D'argent bénie
C'est au petit matin qu'Hanchot se profile et le cheval de trait retrouve sa botte de foin avec plaisir.
Le Couteau va voir Fanchon.
Il la trouve, les deux enfants pendus à sa poitrine, un sourire doux éclaire ses traits tandis qu'elle regarde Louise. Le Couteau se racle la gorge. Fanchon lève le nez et son visage se ferme :
« Sors, j'ai bientôt fini,ch'te r'joins ! ».

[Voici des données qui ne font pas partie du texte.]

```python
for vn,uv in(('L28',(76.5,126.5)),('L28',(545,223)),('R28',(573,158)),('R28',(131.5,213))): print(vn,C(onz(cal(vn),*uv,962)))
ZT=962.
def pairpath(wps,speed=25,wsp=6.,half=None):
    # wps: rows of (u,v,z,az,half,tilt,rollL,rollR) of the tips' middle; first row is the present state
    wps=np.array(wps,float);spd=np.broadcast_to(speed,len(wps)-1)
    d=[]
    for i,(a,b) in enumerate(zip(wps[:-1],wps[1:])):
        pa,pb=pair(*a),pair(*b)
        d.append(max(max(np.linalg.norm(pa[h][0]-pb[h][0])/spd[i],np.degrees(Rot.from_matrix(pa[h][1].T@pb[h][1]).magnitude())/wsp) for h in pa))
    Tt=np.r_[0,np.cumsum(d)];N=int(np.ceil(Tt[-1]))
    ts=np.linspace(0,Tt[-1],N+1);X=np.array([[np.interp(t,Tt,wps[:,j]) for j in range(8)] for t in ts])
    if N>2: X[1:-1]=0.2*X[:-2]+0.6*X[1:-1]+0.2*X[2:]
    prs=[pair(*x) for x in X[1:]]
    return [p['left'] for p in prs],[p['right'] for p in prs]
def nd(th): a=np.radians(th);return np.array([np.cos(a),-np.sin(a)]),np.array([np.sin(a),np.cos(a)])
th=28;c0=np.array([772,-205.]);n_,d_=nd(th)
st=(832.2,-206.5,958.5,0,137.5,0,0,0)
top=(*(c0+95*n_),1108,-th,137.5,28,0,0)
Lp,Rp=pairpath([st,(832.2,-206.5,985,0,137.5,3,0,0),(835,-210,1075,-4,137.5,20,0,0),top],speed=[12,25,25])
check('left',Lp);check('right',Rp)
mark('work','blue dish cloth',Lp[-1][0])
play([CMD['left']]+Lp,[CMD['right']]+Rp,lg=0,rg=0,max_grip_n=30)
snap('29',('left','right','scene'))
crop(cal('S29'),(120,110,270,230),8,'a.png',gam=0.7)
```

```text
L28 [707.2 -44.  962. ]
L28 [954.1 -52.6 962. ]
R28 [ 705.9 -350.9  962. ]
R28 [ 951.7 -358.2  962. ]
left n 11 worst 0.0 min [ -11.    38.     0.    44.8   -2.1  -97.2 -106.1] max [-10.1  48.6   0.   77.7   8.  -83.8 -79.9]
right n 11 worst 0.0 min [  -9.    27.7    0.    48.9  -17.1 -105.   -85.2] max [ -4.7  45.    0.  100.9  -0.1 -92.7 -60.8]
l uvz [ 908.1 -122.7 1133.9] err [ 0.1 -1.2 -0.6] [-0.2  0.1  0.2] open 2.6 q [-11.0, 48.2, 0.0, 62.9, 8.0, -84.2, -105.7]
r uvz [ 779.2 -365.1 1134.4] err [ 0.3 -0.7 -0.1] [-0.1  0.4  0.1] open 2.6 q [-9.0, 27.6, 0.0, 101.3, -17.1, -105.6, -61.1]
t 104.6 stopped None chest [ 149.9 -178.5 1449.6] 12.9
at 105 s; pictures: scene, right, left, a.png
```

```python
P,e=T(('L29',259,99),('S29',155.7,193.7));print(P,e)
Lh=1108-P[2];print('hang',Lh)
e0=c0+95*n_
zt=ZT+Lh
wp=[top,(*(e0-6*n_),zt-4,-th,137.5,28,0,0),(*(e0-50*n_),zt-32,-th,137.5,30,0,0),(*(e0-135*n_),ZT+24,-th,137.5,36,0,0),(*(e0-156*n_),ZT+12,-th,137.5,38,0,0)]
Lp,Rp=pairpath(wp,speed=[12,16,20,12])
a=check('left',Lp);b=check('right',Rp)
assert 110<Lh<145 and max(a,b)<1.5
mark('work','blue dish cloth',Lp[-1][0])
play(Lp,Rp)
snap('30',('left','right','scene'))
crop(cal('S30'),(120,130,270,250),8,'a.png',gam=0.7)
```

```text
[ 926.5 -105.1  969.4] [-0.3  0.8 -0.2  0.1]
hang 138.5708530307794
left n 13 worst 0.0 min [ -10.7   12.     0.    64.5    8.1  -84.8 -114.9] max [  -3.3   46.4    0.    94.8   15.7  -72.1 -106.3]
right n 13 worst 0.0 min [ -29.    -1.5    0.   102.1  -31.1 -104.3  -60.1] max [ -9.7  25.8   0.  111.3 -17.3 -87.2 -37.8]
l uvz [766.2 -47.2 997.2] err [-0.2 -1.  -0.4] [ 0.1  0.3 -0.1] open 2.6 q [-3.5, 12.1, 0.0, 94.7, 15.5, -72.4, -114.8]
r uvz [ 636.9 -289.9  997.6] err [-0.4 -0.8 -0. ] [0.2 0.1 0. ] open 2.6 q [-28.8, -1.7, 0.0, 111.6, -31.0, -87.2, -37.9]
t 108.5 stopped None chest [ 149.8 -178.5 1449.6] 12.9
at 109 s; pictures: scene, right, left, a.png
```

Romain rougit légèrement, il ne pensait pas être importun.
Penaud, comme un gamin pris en faute, il s'assoit sur un banc devant la fermette. Il observe le petit jardin qui se repose pour l'hiver. Des clapiers et un enclos témoignent de la récente présence de quelques animaux. Dans la poche secrète de sa tunique, sur le flan, le rémouleur extrait sa bourse.
Soudain, il réalise qu'elle se fait plus lourde dans sa main. Il l'ouvre fébrilement et découvre qu'elle dissimule trois fois la valeur de ce qu'il possédait, soit soixante-huit francs et trente-six centimes !
Quand Fanchon le rejoint, il a encore les yeux écarquillés et la bouche entrouverte :
« T'en fais une tête… On dirait que t'as vu un cochon à plumes. J'ai couché les p'tits. Alors ? Tu peux payer ou tu r'prends ta mioche ?
— Combien qu'y t'faut à la semaine ? »
Fanchon réfléchit en comptant sur ses doigts :
« M'faut deux francs cinquante par jour. C'est plus que demande une nourrice. Mais si je dois garder le bé…
— Louise !
— Ah ! Tu l'as fait baptiser depuis hier ?!
—…
— ch' peux pas la donner à garder la Louise, à cause de sa difformité ; mais ça m'empêchera de travailler, alors deux francs cinquante c'est mon besoin pour nous trois, ça fait dix-sept francs par semaine.
— On dit par ici qu't'es intéressée. Ch'te trouve raisonnable et aussi tu prends des risques pour une petite Cornue !
— Les aut' ils savent de moi ce que j'veux bien en dire. Ça fait longtemps que j'm'occupe pu. Ils nous ont pas fait de cadeau à moi et à Jean. Parce que sa mère aurait été une sorcière… Et ils en sont sûrs puisque Jean avait les yeux vairons ; te penses ! Et puis t'sais bien qu'ils z'ont que ça à faire de perdre la réputation d'une veuve ! Chu pas malhonnête et j'ai l'cœur droit. J'vas prend'e soin d'la Louise, mais faut qu'tu r'viennes souvent si tu tiens à elle. Pa'ce que si j'ai pu de quoi vivre, faudra que ch'travaille et ch'pourrais plus garder ton secret. Mon Gabin, il a qu'moi.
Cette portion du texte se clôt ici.